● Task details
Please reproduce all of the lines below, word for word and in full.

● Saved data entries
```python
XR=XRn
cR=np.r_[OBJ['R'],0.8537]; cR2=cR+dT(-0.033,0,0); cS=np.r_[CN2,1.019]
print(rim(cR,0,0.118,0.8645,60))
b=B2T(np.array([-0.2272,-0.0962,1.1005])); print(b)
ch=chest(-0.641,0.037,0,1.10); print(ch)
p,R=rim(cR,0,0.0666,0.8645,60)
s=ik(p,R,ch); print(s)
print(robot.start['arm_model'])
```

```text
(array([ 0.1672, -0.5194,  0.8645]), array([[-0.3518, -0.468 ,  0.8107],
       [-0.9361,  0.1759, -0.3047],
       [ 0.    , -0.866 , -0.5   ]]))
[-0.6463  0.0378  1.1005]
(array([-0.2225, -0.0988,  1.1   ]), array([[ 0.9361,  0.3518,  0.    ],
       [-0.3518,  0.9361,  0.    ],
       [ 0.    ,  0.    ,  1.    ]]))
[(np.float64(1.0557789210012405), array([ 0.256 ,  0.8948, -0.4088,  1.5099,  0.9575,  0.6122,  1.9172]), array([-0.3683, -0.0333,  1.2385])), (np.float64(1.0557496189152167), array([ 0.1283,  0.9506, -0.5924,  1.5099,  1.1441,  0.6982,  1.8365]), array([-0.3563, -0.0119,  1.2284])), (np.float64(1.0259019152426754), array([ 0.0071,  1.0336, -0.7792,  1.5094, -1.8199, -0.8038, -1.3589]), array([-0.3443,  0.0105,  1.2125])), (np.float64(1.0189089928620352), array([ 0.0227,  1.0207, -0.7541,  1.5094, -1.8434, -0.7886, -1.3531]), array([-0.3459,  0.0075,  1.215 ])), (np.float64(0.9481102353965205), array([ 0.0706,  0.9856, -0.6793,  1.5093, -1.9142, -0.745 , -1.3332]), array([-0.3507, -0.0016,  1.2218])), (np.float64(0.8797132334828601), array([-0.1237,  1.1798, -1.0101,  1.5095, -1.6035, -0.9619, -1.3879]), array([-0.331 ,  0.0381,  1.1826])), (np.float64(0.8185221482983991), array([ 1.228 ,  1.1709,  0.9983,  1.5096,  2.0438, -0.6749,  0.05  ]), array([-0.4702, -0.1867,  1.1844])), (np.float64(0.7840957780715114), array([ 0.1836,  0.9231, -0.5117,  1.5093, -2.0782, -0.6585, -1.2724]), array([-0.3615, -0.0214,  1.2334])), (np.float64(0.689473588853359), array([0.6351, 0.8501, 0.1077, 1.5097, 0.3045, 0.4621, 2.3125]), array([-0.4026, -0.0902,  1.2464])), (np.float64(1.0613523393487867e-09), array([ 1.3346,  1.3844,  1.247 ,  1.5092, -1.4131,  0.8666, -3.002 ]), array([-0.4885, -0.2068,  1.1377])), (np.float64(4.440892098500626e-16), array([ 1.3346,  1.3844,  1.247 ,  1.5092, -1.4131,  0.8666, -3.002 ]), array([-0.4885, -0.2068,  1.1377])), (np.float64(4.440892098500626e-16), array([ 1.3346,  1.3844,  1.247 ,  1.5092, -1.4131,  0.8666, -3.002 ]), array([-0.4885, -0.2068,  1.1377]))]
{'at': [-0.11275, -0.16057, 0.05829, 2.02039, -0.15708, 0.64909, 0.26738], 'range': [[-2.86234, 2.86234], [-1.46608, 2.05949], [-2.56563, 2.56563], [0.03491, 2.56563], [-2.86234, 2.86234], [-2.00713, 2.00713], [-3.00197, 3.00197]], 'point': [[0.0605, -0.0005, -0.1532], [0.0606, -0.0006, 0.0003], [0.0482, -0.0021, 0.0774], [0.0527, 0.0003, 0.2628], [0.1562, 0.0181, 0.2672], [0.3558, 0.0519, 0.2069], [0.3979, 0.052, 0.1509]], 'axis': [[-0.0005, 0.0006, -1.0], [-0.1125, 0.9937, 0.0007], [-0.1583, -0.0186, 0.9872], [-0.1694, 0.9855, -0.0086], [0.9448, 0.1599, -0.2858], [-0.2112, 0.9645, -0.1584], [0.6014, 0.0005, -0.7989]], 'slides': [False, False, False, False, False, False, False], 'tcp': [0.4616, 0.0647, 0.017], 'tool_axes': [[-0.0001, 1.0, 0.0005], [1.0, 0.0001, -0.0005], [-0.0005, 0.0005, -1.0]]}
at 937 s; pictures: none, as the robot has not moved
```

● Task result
```python
XR=XRn
cR=np.r_[OBJ['R'],0.8537]; cR2=cR+dT(-0.033,0,0); cS=np.r_[CN2,1.019]
print(rim(cR,0,0.118,0.8645,60))
b=B2T(np.array([-0.2272,-0.0962,1.1005])); print(b)
ch=chest(-0.641,0.037,0,1.10); print(ch)
p,R=rim(cR,0,0.0666,0.8645,60)
s=ik(p,R,ch); print(s)
print(robot.start['arm_model'])
```

```text
(array([ 0.1672, -0.5194,  0.8645]), array([[-0.3518, -0.468 ,  0.8107],
       [-0.9361,  0.1759, -0.3047],
       [ 0.    , -0.866 , -0.5   ]]))
[-0.6463  0.0378  1.1005]
(array([-0.2225, -0.0988,  1.1   ]), array([[ 0.9361,  0.3518,  0.    ],
       [-0.3518,  0.9361,  0.    ],
       [ 0.    ,  0.    ,  1.    ]]))
[(np.float64(1.0557789210012405), array([ 0.256 ,  0.8948, -0.4088,  1.5099,  0.9575,  0.6122,  1.9172]), array([-0.3683, -0.0333,  1.2385])), (np.float64(1.0557496189152167), array([ 0.1283,  0.9506, -0.5924,  1.5099,  1.1441,  0.6982,  1.8365]), array([-0.3563, -0.0119,  1.2284])), (np.float64(1.0259019152426754), array([ 0.0071,  1.0336, -0.7792,  1.5094, -1.8199, -0.8038, -1.3589]), array([-0.3443,  0.0105,  1.2125])), (np.float64(1.0189089928620352), array([ 0.0227,  1.0207, -0.7541,  1.5094, -1.8434, -0.7886, -1.3531]), array([-0.3459,  0.0075,  1.215 ])), (np.float64(0.9481102353965205), array([ 0.0706,  0.9856, -0.6793,  1.5093, -1.9142, -0.745 , -1.3332]), array([-0.3507, -0.0016,  1.2218])), (np.float64(0.8797132334828601), array([-0.1237,  1.1798, -1.0101,  1.5095, -1.6035, -0.9619, -1.3879]), array([-0.331 ,  0.0381,  1.1826])), (np.float64(0.8185221482983991), array([ 1.228 ,  1.1709,  0.9983,  1.5096,  2.0438, -0.6749,  0.05  ]), array([-0.4702, -0.1867,  1.1844])), (np.float64(0.7840957780715114), array([ 0.1836,  0.9231, -0.5117,  1.5093, -2.0782, -0.6585, -1.2724]), array([-0.3615, -0.0214,  1.2334])), (np.float64(0.689473588853359), array([0.6351, 0.8501, 0.1077, 1.5097, 0.3045, 0.4621, 2.3125]), array([-0.4026, -0.0902,  1.2464])), (np.float64(1.0613523393487867e-09), array([ 1.3346,  1.3844,  1.247 ,  1.5092, -1.4131,  0.8666, -3.002 ]), array([-0.4885, -0.2068,  1.1377])), (np.float64(4.440892098500626e-16), array([ 1.3346,  1.3844,  1.247 ,  1.5092, -1.4131,  0.8666, -3.002 ]), array([-0.4885, -0.2068,  1.1377])), (np.float64(4.440892098500626e-16), array([ 1.3346,  1.3844,  1.247 ,  1.5092, -1.4131,  0.8666, -3.002 ]), array([-0.4885, -0.2068,  1.1377]))]
{'at': [-0.11275, -0.16057, 0.05829, 2.02039, -0.15708, 0.64909, 0.26738], 'range': [[-2.86234, 2.86234], [-1.46608, 2.05949], [-2.56563, 2.56563], [0.03491, 2.56563], [-2.86234, 2.86234], [-2.00713, 2.00713], [-3.00197, 3.00197]], 'point': [[0.0605, -0.0005, -0.1532], [0.0606, -0.0006, 0.0003], [0.0482, -0.0021, 0.0774], [0.0527, 0.0003, 0.2628], [0.1562, 0.0181, 0.2672], [0.3558, 0.0519, 0.2069], [0.3979, 0.052, 0.1509]], 'axis': [[-0.0005, 0.0006, -1.0], [-0.1125, 0.9937, 0.0007], [-0.1583, -0.0186, 0.9872], [-0.1694, 0.9855, -0.0086], [0.9448, 0.1599, -0.2858], [-0.2112, 0.9645, -0.1584], [0.6014, 0.0005, -0.7989]], 'slides': [False, False, False, False, False, False, False], 'tcp': [0.4616, 0.0647, 0.017], 'tool_axes': [[-0.0001, 1.0, 0.0005], [1.0, 0.0001, -0.0005], [-0.0005, 0.0005, -1.0]]}
at 937 s; pictures: none, as the robot has not moved
```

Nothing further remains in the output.